4 de maio de 2018

“Proibido Proibir”/ Ágora/ Novo Jornal - Luanda 4-05-2018


                “Proibido Proibir”


            Comemora-se o cinquentenário da aventura de uma geração, em que nada a partir de então ficou como tinha sido até àquele momento!
            O Maio de 1968 surge numa Europa, que curiosamente vivia um dos melhores períodos de euforia económica do pós 2ªguerra mundial aliada a uma paz social como ainda não se tinha visto no século XX, e o seu epicentro é numa das cidades do mundo que foi sempre um local de culto pela defesa da liberdade, Paris.
            O dia 3 de Maio de 1968 é a data marcante da grande revolta estudantil, quando em resposta à concentração contra o encerramento da Sorbonne se inicia um período de grande explosão social, sem paralelo na europa contemporânea de então.
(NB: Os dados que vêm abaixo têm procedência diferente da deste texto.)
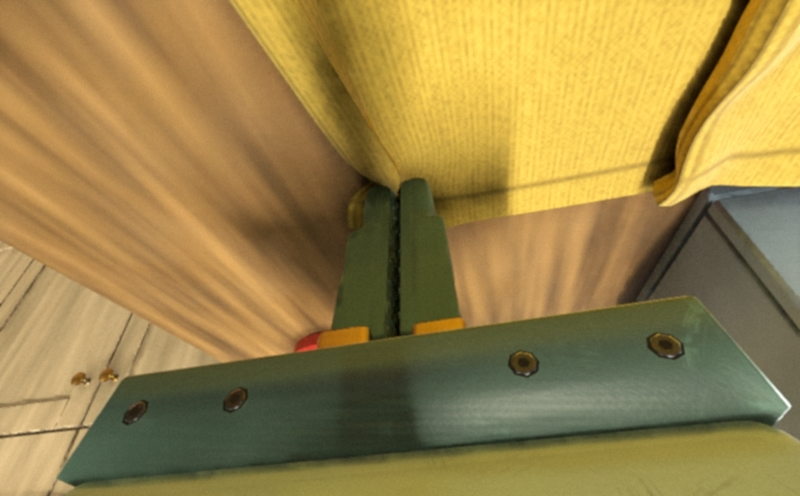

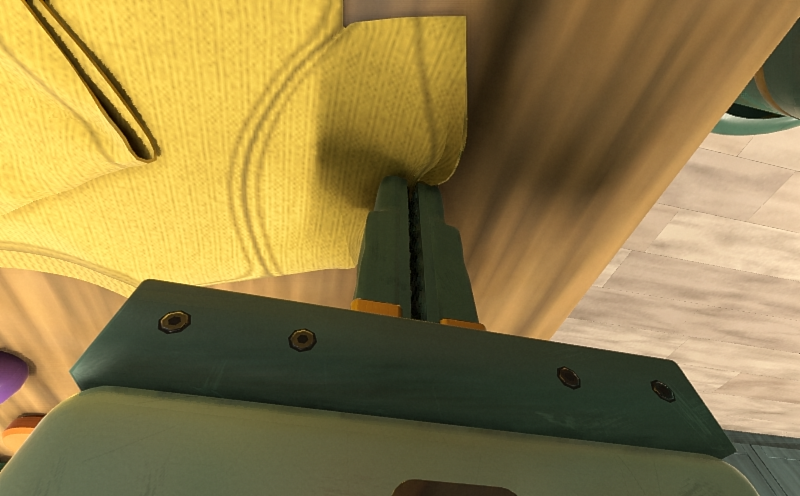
Os estudantes barricam-se no Quartier Latin e rapidamente as manifestações e confrontos generalizam-se por toda a cidade e um pouco por todo o País. As adesões à luta dos estudantes por novos valores e outras opções de participação popular multiplicaram-se, e de um momento para o outro 10 milhões de trabalhadores dos mais variados sectores de atividade estavam em greve paralisando toda a atividade económica de França.
Os estudantes e os movimentos cívicos contestavam a “velha ordem” instalada nos estabelecimentos de ensino superior, e reclamam um ensino conservador equidistante da realidade quotidiana dos cidadãos.
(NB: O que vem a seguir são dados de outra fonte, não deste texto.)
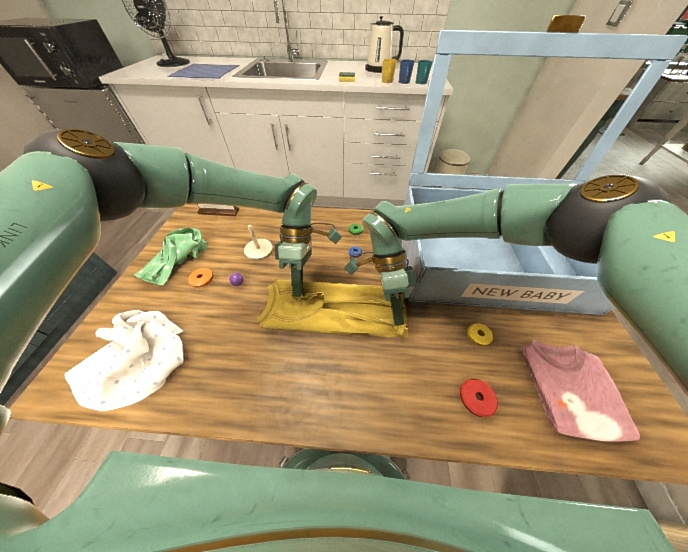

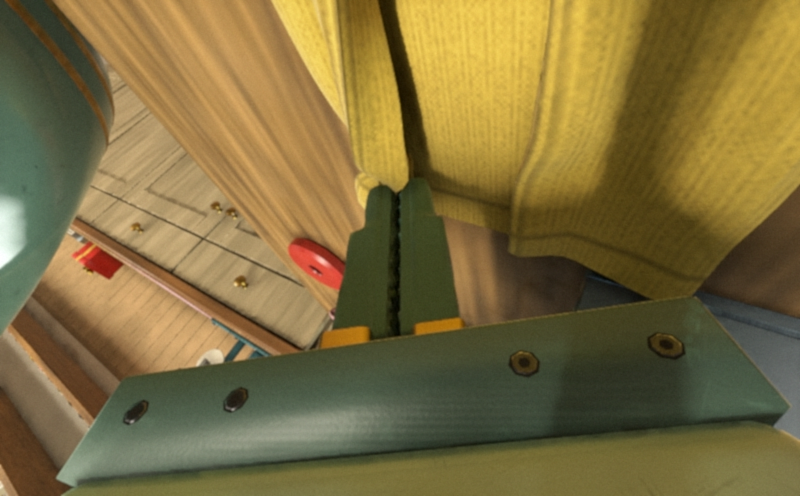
De Gaulle, ao tempo presidente francês, herói da resistência ao nazismo perde por completo o controle da situação, entrando em clara rotura com a rua que diariamente se agiganta em adesões e também em choque com o seu primeiro ministro Pompidou que tenta arranjar uma solução de compromisso que permita à França sair de uma situação de caos quase generalizado.
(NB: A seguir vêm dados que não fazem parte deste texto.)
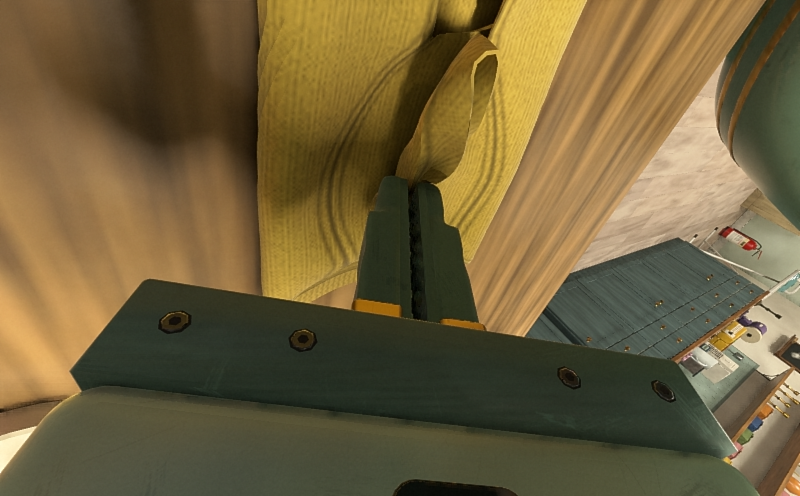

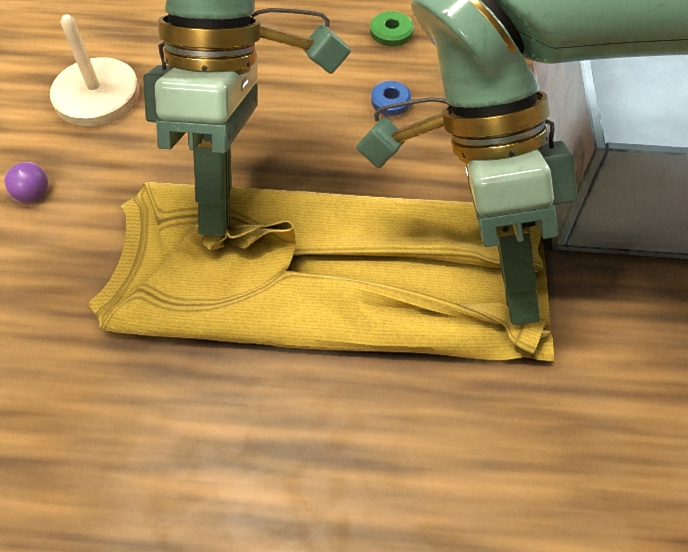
O movimento do Maio de 1968 furou o convencionalismo dos partidos tradicionais, e foi olhado com alguma reserva inicial pelo movimento sindical francês, muito cético “porque os estudantes eram os filhos da burguesia”, mas a verdade é que em determinada fase a própria CGT, a maior confederação sindical francesa aderiu a uma contestação que não tinha liderança e que queria discutir tudo.  Para se ter a dimensão da mobilização, a título de exemplo, foram editados em serigrafia, litografia ou gravura mais de 500.000 cartazes com cerca de 400 motivos diferentes, feitos por estudantes, professores, artistas e grupos de bairro.
A Bolsa de Paris ardeu, algumas igrejas foram locais de reunião, as salas de aula foram utilizadas para se discutir a ordem, a desordem e a pós-desordem.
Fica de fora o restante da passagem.